The $500 charge per semester is an average based on a model created by the school’s leadership team (which consists of Posey, Puzziferro, Interim Provost Debra Tervala and the Student Life and Marketing departments).

“We looked at the way the costs had been increasing, and increasing not necessarily with regard to enrollment increases, but just the cost of providing certain things for the programs to be run,” Posey says. “So $500 seemed to be the average number that came out that would support the departments as a whole. Some departments are bigger. Film is obviously bigger than Creative Writing or Photography.”

As the Film department enrolls a higher number of students, there are more funds to keep their program running. Though the cost of running the department is higher than others, their high enrollment numbers offset the department’s expenses.

Posey says he received around 25 e-mails regarding the new fee, and only a couple of phone calls.

“It seemed to be more on the Facebook page that students were venting about the fee,” Posey says. “There are some who want to try to continue to link the fee to other items not related to education.”

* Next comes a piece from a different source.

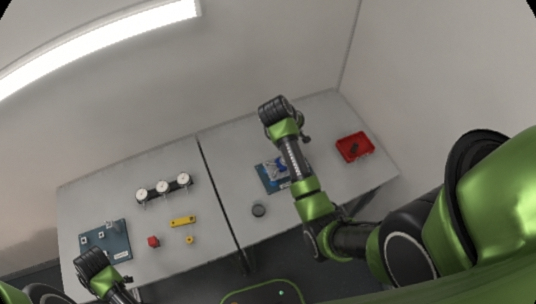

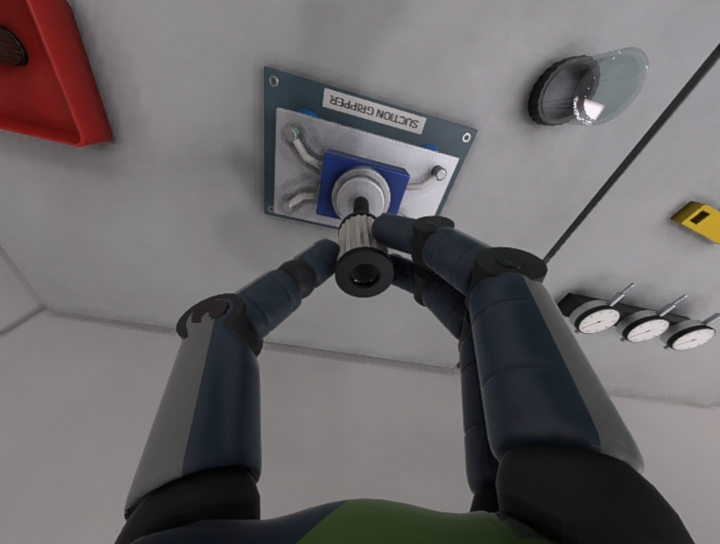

Some students requested a breakdown of the school’s budget, but as a private company, SFUAD is under no obligation to make those details available.

“I don’t think every student wants to know everything [the program fee] is spent on. I think they want an understanding of what that fee is for and what it’s providing for their program,” Posey says. “I understand that it seems to have come out of left field. It wasn’t explained well. In addition to being right before term started, we didn’t explain what the fee was for. We just said ‘classroom supplies.’ That’s not what it’s for. It’s for program costs. Some departments, that’s a little more obvious. Visual Arts, Film, those are a little obvious as to what they’re getting for that. Creative Writing, Photography, Performing Arts, those are a little less clear, so we should have communicated earlier and we should have had a more detailed communication.”